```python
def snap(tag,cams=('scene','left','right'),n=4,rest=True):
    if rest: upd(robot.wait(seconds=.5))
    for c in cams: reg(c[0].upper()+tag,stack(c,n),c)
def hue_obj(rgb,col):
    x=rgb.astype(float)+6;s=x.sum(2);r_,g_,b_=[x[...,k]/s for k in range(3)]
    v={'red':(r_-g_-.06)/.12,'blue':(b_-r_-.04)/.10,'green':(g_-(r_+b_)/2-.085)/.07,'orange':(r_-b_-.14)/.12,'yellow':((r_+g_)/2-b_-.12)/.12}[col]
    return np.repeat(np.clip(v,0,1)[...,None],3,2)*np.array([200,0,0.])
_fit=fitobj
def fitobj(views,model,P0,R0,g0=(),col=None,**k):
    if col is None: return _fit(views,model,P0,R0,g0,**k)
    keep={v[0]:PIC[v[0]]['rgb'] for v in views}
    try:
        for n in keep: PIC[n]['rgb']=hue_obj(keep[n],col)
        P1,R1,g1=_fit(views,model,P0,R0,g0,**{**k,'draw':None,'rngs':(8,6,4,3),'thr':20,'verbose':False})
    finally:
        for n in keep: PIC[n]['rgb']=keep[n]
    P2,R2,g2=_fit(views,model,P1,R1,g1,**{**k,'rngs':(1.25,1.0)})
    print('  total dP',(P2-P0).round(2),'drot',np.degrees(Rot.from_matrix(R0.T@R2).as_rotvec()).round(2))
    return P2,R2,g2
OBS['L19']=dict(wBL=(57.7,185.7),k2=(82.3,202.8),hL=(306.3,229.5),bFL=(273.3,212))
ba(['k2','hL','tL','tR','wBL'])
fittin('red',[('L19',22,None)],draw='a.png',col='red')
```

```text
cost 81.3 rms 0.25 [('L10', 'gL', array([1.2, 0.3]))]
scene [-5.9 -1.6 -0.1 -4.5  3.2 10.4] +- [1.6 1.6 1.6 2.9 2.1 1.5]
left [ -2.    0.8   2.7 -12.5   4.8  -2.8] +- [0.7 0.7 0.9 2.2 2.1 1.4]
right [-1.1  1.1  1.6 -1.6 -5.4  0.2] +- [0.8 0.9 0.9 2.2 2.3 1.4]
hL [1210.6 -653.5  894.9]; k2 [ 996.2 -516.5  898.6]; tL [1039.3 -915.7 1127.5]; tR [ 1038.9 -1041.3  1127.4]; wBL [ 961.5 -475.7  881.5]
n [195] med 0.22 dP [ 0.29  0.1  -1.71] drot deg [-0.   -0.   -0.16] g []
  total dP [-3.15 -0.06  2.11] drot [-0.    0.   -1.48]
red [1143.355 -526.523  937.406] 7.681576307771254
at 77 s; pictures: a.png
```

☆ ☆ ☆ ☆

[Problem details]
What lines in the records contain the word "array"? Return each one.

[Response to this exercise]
    return np.repeat(np.clip(v,0,1)[...,None],3,2)*np.array([200,0,0.])
cost 81.3 rms 0.25 [('L10', 'gL', array([1.2, 0.3]))]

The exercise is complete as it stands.